Wednesday's Review: The Old Witches Home by Avian Swansong
July 3, 2024
The summer festival is practically on top of the witches in Upstate New York and everything that could go wrong does. But this festival is not just a party. This is their major fundraising event and do they have expenses!! Repairs, lawyers, challenges to their ownership of the land. There is dissension among them. Beyond disagreeable, why are so many witches acting delusional? People in leadership and those who provide muscle are dropping like flies. And then it rains. Something is happening and it isn’t good.
If there was a refrain for this book it would be Birdie saying “I’ll take care of it.” Hey Birdie! You can’t do everything yourself. You aren’t 35 anymore. None of them are. But it is hard to let go so Maple and the others can do their jobs. What if they screw up?
Have you ever wondered what it will be like when you are old, maybe broke, likely hurting in your joints, maybe sick? As the Billy Joel songs asks, “Who’s gonna love you when your looks are gone?” Do you have a plan? Is living with your kids or brother a good idea? Can you create financial security against the inevitable? Will you be alone? What do you think about assisted living or senior citizen housing?
The old witches in this book didn’t like any of those options. Instead, they think they have a solution. They inherited some land, built a senior citizen’s commune of pagans, and committed to running it by the communal values of another age. Everybody works together for the common good and decisions are unanimous. Except there are two men from a norse pagan background that is sexist and likely racist. Consensus is hard to come by. It works out because magic works. Because there is love. Because Birdie just keeps insisting.

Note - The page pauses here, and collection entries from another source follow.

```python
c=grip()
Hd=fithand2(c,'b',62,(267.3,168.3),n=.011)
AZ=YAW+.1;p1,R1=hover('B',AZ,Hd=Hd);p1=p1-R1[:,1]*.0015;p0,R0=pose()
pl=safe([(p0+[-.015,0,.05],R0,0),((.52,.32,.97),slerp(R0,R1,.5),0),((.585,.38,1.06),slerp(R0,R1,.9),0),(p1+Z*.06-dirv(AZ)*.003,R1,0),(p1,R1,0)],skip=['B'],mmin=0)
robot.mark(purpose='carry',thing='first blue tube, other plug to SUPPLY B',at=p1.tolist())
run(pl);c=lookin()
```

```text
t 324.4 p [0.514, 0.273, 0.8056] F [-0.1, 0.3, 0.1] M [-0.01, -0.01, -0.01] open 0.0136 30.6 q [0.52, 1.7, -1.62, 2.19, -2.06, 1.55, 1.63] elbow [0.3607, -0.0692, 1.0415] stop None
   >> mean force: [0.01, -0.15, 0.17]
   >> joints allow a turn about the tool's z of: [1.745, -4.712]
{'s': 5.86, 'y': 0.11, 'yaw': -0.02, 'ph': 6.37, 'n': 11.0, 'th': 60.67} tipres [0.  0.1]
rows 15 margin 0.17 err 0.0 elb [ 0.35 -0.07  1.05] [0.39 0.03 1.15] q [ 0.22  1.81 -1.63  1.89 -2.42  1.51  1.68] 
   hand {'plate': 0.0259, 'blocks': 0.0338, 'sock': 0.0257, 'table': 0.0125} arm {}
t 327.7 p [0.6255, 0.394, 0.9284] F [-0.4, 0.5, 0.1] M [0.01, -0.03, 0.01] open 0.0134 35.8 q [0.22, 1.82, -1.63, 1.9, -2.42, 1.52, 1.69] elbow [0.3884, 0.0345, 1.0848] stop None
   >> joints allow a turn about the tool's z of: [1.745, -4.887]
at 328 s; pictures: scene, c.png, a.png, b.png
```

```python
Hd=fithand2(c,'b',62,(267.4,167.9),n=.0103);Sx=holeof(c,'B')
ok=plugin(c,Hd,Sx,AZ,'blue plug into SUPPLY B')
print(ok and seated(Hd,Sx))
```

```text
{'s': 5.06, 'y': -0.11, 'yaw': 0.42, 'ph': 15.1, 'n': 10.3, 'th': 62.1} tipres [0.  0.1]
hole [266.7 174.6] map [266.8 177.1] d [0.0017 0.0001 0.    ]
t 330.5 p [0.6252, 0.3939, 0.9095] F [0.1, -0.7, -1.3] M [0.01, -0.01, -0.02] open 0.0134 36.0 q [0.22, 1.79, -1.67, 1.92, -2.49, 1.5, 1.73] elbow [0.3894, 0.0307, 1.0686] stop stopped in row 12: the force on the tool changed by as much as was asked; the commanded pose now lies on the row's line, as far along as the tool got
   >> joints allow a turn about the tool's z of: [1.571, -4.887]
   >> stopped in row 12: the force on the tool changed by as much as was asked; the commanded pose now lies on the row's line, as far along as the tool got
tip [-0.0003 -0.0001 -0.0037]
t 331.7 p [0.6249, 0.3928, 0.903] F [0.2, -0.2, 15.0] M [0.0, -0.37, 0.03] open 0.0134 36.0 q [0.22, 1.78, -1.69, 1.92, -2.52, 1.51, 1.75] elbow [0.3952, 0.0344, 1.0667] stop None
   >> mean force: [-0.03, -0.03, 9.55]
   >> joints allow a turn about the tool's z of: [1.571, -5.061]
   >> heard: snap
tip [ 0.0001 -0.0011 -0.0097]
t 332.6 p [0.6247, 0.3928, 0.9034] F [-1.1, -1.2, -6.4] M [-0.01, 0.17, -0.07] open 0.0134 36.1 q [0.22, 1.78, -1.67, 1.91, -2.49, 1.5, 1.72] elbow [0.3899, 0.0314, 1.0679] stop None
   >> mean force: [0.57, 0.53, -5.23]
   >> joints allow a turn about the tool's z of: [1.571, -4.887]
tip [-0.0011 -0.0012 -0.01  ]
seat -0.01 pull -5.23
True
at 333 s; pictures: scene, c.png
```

Having been part of a large group that ran fundraisers like this, I can relate. We were much younger than these people and it still wore us out. We didn’t have all these complications, thank the Goddess. And we couldn’t hold it together. I loved this book. It was a walk down memory lane in many ways. Most algorithms might call it speculative fiction because of the magic. I’m going to laugh at that. The willing suspension of disbelief encourages the reader to agree with the doctor when he says about their magic “I don’t know. They certainly didn’t have a course on magic in med school.” You don’t need a college course. Magic is everywhere if you but look.
The Old Witches Home gives us all a thought or two about what to do instead of trusting to dumb luck. It also is a cautionary tale about the sort of people, both friends and enemies, who block our best ideas. We need to anticipate them. Keeping our wits about us is essential. Watching a bunch of old witches deal with them is fascinating. Highly recommended.